"Madeliene E Robins - Somewhere In Dreamland Tonight" - читать интересную книгу автора (Robins Madeleine E)


"Rose-pink lady," he murmured again.

Ruth didn't move, except to tilt her face up to his.

Leda was waiting for her at the Beacon Tower.

"Where've you been?" she fluttered. "Jo and Pearlie are looking for you
everywhere, we thought you were lost. Ruthie, you all right?"

Ruth smiled and nodded and said she'd just lost them in the crowd. "Did you see
the midgets?" she asked.

Leda shook her head. They had been searching for Ruth. Jonah was fit to be tied.

"We'll have to come out again," Ruth said softly. "There is so much to see yet."

Then Jonah and Pearline found them. Ruth endured their scolding all the way to
the train station, and until they boarded the car back to Flatbush Avenue. She
slept on the trip back, stumbled into Aunt Min's flat, got herself to bed
somehow. Already she was thinking of next Saturday.

THE NEXT time it was all familiar: the parks, the paths that connected from one
to the other. The excitement that traced pathways along the nerves when you
first stood there at dusk surrounded by the lights and the smells and the sounds
and the tastes and the people. When they reached Dreamland Jonah took Pearline
and Leda off to the midget city and they agreed to meet at the tower at nine.
Ruth had told them she was meeting a friend from her church choir. Jonah may
have believed her; Pearline and Leda winked broadly and took him away before he
could ask too many questions. Helping Ruth, each girl borrowed a little of her
adventure, thrilled to their own illicit part in her drama.

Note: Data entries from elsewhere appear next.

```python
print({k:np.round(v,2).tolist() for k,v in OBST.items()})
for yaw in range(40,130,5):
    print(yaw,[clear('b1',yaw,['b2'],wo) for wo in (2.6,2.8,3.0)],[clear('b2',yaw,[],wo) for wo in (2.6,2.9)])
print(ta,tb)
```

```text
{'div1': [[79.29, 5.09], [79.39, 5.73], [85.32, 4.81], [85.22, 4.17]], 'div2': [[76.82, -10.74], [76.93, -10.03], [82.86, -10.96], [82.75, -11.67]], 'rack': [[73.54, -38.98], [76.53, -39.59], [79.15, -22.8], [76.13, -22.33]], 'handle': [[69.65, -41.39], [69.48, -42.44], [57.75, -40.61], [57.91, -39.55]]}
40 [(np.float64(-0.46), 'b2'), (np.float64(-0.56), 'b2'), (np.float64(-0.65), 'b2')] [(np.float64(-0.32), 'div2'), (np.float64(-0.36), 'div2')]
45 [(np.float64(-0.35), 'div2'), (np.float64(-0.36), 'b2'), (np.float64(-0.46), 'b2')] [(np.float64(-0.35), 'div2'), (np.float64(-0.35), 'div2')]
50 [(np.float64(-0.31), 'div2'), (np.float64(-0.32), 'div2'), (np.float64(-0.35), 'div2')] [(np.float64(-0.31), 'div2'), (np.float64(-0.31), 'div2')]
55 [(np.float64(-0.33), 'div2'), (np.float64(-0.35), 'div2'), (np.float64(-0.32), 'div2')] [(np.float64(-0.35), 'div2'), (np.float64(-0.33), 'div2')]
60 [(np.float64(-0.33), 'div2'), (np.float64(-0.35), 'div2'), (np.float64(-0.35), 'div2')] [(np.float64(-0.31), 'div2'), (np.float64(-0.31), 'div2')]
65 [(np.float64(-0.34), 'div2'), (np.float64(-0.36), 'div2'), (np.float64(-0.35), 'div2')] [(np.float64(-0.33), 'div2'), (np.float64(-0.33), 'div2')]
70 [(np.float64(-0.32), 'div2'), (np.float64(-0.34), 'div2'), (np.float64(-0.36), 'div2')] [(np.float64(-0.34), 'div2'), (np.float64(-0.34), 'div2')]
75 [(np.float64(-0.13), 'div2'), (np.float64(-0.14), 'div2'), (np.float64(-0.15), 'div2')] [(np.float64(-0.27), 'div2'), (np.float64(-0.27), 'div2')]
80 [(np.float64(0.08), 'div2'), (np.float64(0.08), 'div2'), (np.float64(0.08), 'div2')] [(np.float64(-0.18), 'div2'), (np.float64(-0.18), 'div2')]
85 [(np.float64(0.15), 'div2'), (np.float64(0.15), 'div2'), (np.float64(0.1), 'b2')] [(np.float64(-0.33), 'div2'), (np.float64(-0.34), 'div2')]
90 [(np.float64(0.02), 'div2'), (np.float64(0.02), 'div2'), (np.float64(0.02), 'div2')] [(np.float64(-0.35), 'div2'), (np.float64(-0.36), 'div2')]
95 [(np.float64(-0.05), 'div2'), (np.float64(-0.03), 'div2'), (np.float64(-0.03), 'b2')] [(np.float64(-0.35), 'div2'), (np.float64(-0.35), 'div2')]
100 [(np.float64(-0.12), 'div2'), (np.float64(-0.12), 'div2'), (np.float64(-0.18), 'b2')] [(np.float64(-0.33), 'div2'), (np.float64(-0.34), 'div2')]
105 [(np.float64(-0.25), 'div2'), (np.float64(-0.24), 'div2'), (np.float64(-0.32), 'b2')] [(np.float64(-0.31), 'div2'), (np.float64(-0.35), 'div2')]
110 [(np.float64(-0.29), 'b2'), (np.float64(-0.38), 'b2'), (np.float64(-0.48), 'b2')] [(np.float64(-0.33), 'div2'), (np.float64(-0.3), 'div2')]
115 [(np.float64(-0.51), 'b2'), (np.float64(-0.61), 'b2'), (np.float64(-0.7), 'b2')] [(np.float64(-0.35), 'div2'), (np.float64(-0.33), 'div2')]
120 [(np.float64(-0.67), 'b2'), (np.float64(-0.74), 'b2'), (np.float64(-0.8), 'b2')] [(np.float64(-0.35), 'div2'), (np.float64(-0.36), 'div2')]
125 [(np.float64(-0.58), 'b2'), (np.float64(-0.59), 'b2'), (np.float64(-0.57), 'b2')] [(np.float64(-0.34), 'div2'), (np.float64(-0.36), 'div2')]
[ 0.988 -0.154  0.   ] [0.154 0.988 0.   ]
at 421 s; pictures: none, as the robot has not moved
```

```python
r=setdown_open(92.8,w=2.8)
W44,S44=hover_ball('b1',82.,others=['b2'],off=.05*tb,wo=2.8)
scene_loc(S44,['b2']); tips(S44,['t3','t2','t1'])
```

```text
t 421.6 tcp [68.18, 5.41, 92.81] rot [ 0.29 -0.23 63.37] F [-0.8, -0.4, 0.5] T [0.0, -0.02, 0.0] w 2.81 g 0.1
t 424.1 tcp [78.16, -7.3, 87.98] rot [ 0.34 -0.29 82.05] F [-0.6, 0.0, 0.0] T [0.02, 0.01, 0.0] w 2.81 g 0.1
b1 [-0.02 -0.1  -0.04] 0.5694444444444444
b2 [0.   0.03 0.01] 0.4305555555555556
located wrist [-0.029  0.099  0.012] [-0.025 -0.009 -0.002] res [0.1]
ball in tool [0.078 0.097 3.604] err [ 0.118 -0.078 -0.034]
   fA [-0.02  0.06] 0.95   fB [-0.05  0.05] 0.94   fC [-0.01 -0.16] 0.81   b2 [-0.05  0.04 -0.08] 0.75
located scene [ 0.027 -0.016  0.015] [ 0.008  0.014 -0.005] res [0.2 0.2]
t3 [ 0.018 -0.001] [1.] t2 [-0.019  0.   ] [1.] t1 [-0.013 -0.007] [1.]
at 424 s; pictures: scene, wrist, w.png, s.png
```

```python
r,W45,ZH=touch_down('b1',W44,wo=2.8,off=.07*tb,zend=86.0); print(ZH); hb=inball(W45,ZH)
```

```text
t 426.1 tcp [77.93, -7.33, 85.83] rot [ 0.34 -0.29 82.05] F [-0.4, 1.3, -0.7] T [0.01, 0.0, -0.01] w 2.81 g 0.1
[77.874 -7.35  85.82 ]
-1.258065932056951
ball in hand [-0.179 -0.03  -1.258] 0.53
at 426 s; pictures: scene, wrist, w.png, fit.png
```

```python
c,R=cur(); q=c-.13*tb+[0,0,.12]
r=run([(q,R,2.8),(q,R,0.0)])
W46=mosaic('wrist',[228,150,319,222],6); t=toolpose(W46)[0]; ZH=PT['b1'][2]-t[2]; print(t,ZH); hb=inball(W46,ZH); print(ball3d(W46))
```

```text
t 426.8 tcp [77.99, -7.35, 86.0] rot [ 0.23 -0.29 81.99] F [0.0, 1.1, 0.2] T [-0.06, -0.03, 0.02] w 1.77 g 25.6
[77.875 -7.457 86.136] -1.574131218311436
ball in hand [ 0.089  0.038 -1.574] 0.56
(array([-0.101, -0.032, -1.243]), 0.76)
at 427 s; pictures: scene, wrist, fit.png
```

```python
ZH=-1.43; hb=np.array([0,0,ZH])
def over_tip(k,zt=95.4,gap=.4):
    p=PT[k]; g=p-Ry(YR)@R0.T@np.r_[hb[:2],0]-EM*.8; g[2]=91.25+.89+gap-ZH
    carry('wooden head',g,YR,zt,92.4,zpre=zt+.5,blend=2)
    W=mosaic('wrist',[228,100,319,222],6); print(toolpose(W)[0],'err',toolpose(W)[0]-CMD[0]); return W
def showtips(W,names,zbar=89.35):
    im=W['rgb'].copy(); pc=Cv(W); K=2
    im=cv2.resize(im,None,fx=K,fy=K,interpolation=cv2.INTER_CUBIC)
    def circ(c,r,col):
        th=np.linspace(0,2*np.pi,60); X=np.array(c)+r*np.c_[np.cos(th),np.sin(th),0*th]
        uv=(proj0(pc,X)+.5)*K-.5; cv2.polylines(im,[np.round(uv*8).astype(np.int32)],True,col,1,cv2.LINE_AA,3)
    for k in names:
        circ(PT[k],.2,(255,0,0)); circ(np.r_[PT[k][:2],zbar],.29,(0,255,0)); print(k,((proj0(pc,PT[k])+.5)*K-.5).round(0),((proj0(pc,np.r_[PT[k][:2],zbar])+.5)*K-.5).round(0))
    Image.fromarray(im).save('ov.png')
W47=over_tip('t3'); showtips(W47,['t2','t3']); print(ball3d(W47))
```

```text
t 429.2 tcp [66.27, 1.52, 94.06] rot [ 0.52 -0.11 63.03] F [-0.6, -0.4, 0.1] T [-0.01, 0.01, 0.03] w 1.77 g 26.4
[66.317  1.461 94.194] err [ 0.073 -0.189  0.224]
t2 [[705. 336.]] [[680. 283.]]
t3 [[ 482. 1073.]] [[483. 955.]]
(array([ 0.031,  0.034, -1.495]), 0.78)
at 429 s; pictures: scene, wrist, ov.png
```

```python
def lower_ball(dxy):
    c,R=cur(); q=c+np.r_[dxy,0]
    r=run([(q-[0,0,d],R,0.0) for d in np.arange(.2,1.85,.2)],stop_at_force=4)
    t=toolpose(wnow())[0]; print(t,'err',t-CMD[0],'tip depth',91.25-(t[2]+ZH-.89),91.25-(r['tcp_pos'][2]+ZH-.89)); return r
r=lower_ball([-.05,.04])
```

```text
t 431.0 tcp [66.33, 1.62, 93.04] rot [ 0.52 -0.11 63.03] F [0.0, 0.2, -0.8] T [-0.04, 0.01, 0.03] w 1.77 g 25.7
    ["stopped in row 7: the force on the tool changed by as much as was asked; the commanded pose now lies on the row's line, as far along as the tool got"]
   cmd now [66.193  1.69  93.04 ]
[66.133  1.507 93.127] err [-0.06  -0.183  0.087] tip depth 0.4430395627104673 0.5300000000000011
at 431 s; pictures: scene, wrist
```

From the gates of the park it took Ruth only a few minutes to find the Congress
of Wonders. By the curtains at the back of the platform she saw him, dark and
polished. His smile gleamed in the dusk, and Ruth's pulse began a slow, dramatic
hammering. He knew she had come to find him, she knew he knew. Everything would
move forward now from that knowledge.

He took her elbow and guided her forward, smiling solicitously.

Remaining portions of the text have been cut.